Ellis-Jones was on air the day reports started filtering through that Malaysia Airlines Flight 370 was missing, and also when MH17 was brought down over eastern Ukraine a few months later.

“I remember the audible gasp in the newsroom when reports came through that 38 Australian citizens or residents were on board,” she says.

For Ellis-Jones, natural disasters always have a personal impact, due to the sheer magnitude of the human toll.

“I was on air for the 2009 Black Saturday fires in Victoria, the 2019-2020 Black Summer bushfires in New South Wales, the 2010 Queensland floods and then Cyclone Yasi.”

But there have been plenty of uplifting stories, too.

Adam Scott’s 2013 Masters win. The Beaconsfield mine rescue. When little Cleo Smith was found alive and well.”

There are those at the coalface who are quick to assert that rumours of radio’s impending demise have been greatly exaggerated.

“I’ve been in radio long enough to remember the warnings in the mid 2000s that our medium ‘was dying,’” says Ellis-Smith.

“Back then, pundits were quick to predict the demise of radio to digital platforms. And I admit I was spooked and jumped to TV.”

But Ellis-Jones says what followed was a remarkable transformation.
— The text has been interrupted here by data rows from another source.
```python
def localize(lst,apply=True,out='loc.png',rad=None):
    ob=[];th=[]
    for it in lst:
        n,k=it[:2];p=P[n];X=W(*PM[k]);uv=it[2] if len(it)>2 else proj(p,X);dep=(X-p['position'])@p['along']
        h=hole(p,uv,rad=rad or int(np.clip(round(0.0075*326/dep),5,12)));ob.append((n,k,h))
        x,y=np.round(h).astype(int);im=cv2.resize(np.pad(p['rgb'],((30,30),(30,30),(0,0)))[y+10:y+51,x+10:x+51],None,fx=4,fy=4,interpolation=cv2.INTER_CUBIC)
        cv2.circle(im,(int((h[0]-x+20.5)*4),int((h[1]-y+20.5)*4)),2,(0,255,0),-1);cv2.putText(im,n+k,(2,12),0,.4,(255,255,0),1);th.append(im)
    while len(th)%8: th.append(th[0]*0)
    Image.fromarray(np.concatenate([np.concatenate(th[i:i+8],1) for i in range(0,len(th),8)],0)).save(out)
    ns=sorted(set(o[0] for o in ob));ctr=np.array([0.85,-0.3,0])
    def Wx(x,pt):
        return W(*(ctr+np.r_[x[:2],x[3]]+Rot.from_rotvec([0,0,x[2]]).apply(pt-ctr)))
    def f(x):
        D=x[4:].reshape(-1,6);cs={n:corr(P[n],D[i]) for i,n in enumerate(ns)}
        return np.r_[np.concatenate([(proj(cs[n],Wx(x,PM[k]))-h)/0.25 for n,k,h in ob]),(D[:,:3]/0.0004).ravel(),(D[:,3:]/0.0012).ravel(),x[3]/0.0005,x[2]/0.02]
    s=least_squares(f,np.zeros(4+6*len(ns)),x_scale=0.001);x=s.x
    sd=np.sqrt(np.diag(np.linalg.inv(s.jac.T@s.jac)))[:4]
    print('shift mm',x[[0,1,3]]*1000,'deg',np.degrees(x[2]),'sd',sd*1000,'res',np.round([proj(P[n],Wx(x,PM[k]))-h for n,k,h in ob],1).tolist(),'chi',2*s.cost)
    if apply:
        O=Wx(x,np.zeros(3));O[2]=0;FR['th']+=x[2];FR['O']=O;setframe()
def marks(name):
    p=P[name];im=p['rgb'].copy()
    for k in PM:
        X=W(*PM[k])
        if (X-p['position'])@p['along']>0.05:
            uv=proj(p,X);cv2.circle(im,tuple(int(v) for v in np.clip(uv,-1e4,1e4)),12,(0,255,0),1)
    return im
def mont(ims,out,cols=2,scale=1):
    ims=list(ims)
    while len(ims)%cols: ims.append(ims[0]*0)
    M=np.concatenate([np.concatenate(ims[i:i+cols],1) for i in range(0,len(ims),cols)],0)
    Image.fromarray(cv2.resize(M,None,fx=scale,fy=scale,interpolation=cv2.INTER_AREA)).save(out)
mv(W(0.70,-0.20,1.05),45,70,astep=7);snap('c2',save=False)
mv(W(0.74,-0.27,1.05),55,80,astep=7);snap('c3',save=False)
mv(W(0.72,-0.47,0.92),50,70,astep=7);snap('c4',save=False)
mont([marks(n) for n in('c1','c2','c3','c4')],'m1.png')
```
“’Audio’ was reimagined – paving the way for a profound diversification and fragmentation of the industry. News organisations evolved, in order to stay relevant.”

Some things haven’t changed, though.

“Our commitment to quality journalism remains as steadfast as ever. We continue to keep localism at our core.”

“We value diverse voices and strive to look and sound like modern-day Australia. Our craft remains the same, it’s just the methods of distribution have evolved slightly.”

Ellis says today, news is hot property in podcasts.

“We know listeners are hungry for it and brands enjoy aligning to its premium nature. We see this as a huge opportunity at ARN, given we have journalists in so many far-flung locations across the country.”

“Our news on-demand is just as important as our news on-air. We commission digital-first news content, that has a life beyond the top of the clock.”

For Ellis-Jones, greater personalisation is the holy grail.

“Our podcast Your News Now enables listeners to stay informed about the stories that matter to them, by using audience location data and preferences.”

“It has given us a whole new avenue for bespoke and relevant content opportunities.”

“Customised news means a more intimate connection with the audience.”

Australian commercial radio celebrates 100 years tomorrow, November 23rd.